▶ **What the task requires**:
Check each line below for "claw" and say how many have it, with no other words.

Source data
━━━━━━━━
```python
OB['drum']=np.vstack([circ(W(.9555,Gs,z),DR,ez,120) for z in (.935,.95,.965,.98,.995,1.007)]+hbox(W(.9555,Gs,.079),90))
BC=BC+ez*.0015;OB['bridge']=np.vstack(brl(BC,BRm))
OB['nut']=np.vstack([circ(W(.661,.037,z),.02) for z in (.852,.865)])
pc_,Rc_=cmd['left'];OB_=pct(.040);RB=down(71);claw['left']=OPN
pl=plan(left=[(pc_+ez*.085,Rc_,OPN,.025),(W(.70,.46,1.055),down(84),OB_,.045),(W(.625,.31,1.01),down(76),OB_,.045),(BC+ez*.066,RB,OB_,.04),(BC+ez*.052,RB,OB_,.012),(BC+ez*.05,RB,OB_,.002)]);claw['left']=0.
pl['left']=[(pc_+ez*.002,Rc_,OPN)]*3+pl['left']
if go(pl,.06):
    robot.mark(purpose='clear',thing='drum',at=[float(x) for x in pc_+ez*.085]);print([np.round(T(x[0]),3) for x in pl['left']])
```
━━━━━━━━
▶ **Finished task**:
2